The STI, ( Stock Trend Index ) is a complex algorithm designed to find the possible reversal point of the Particular Stock. In other words STI Targets the Reversal point for the stocks. Finding reversal or overbought oversold region in the STI is not easy and not risk free too.
But it gives you a better indication for staying away from the stocks by generating the overbought and oversold signals.
The STI Signals are divided into 3 Parts
The Buying Range
STI Value < 10 ( Buy this stock )
STI Value < 5 ( Very safe to buy )
STI Value < 3 ( Extremely good opportunity to buy )
The Selling Range
STI Value > 90 ( Sell this stock )
STI Value > 95 ( Very safe to Sell )
STI Value > 97 ( Extremely good opportunity to Sell )
STI Algorithm assumes that there will be a very sharp pullback in the Stock after it reaches to the above values.
For Advance Users :-
The above charts can be used by the advance users to make better trade. Few important points to be consider by the advance users are :-
1. Decide the trend of the stock,
a. Stock can be in up trend or down trend
b. for example at present RCOM is in down trend and GTL is in up trend
2. Once you decide the trend of a stock , please go with the direction of trend.
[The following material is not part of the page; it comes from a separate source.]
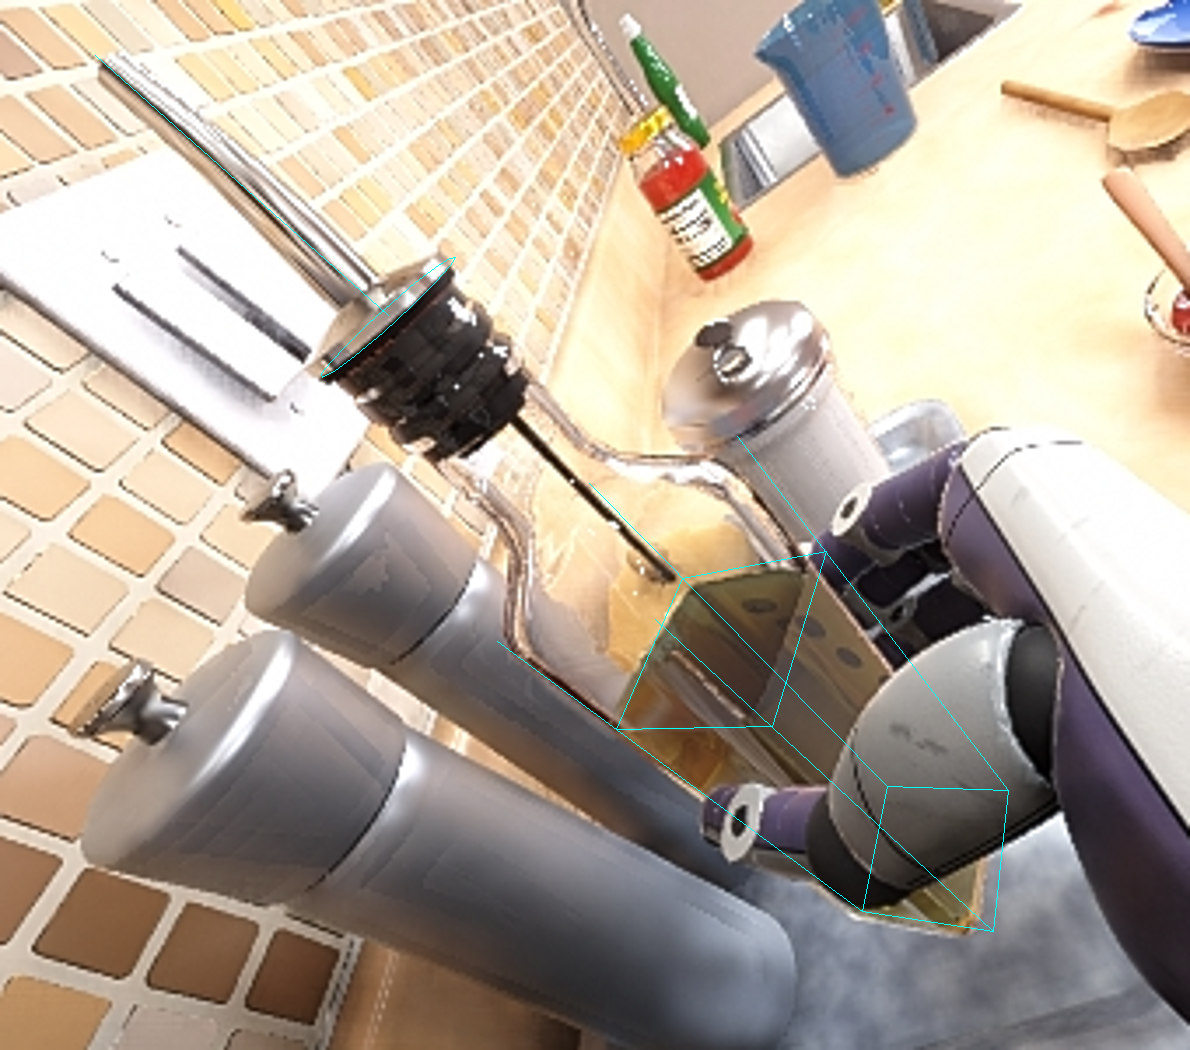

a. For example, if some stock is in up trend then don’t short it whenever sell signals are generated by STI charts.
b. If some stock is in down trend then don’t go long in that by STI Charts, short it on every overbought region
3. User should track the news related to that stock ( some time the news can be very harmful for the stock , Like in case of SATYAMCOMPUTER and RCOM who were involved in some scam and stock fall badly ) for such scripts don’t use the STI charts.